Avec Robert Badinter, ce fut donc, dès 1981, l’abolition de la peine de mort pour les criminels et les psychopathes de la pire espèce, le refus hautain d’y substituer une peine de réclusion à perpétuité réelle pour ces mêmes criminels et psychopathes (il conserva par ailleurs la ridicule peine de sûreté de 18 ans maximum, en vigueur à cette époque-là, jugeant du haut de sa monstrueuse satisfaction de soi qu’une « discussion » sur une « peine de remplacement » serait « à la fois inopportune et inutile » ; et, pour couronner le tout, la libération de 40 % de la population carcérale française dès son arrivée au ministère de la Justice, par le jeu des grâces présidentielles et d’une loi d’amnistie, sur une période d'environ deux mois. Ce qui fit exploser le taux des diverses délinquances dans la période qui suivit. Sans oublier, entre autres nombreux méfaits de l’un des pires destructeurs de la France qui fut au cours de sa longue histoire, la ratification, dès 1981 également, de la Convention européenne des droits de l’homme ou l’instauration de « travaux d’intérêt général » en lieu et place des peines de prison effectives.

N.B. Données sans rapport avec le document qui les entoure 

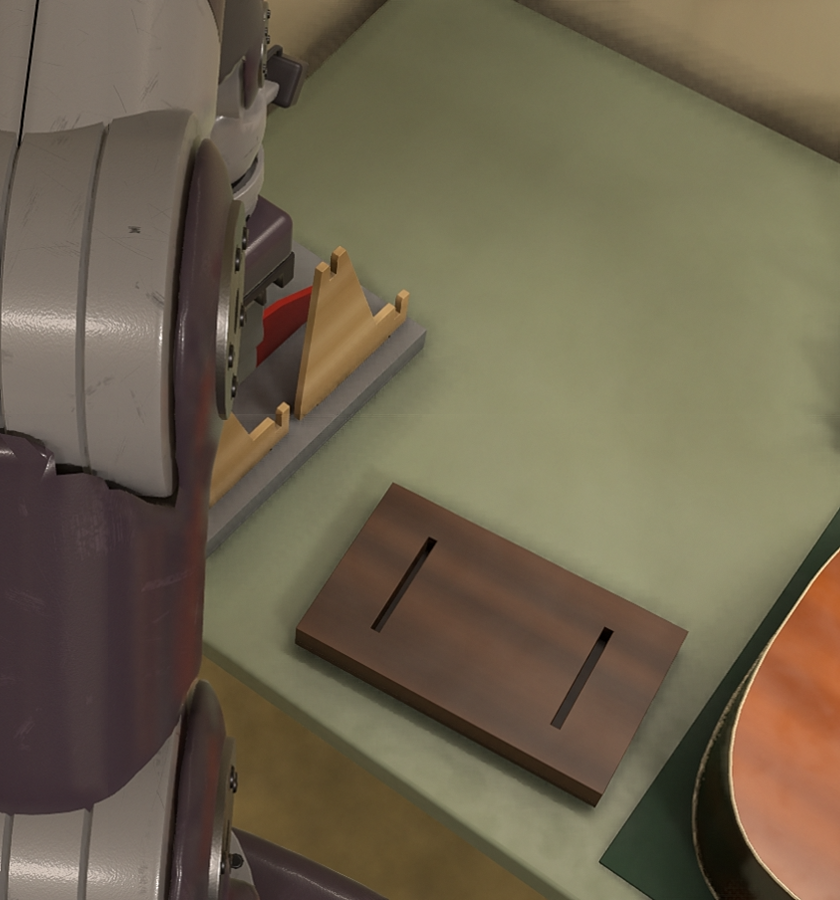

A lui tout seul, si l'on y réfléchit bien, Robert Badinter a sans doute fait plus de mal au peuple français que tous les fantoches qui furent « président de la République » depuis 1974, voire 1969. Car, il faut le dire, et le redire, sans cesse, ce sinistre panthéonisé a officiellement institué la destructrice et subversive inversion des valeurs non seulement dans la démoniaque magistrature française, mais encore au sein de chacune des strates administratives, juridiques, culturelles, médiatiques, et politiques, de la nation.


Et le pire, c'est que ce grandiose et pompeux imbécile infatué de soi, qui se prenait sans doute pour un grand humaniste et un génie du bien — fut l'un des pires bourreaux de l'histoire de France : oui, le bourreau malfaisant du peuple français. Puisque c'est bien à cause de ce sinistre idéologue progressiste que les délinquants les plus malveillants, les criminels et les psychopathes les plus pervers, les plus dépravés et les plus sanguinaires qui soient, furent, à partir de 1981, les « protégés » absolus de la « justice » socialo-gauchiste française, puis islamo-gauchiste, au détriment, également absolu, de leurs malheureuses victimes, des familles accablées de ces victimes, et, en somme, de toute la société, qui perdit peu à peu chacun de ses repères moraux, éthiques, et même civilisationnels, du fait de la susnommée inversion des valeurs.


Robert Badinter se voyait comme un bienfaiteur de l'humanité — il ne fut qu'un monstre de bêtise vaniteuse et de perversion idéologique. Et c'est la totalité des sous-démons, démons et archidémons de l'enfer, qui durent saluer, avec force acclamations, éclats de rire et titanesques orgies, son arrivée au ministère de l'anti-justice à la suite de l'élection de Mitterrand le Fossoyeur de la France, lors de la funeste année 1981.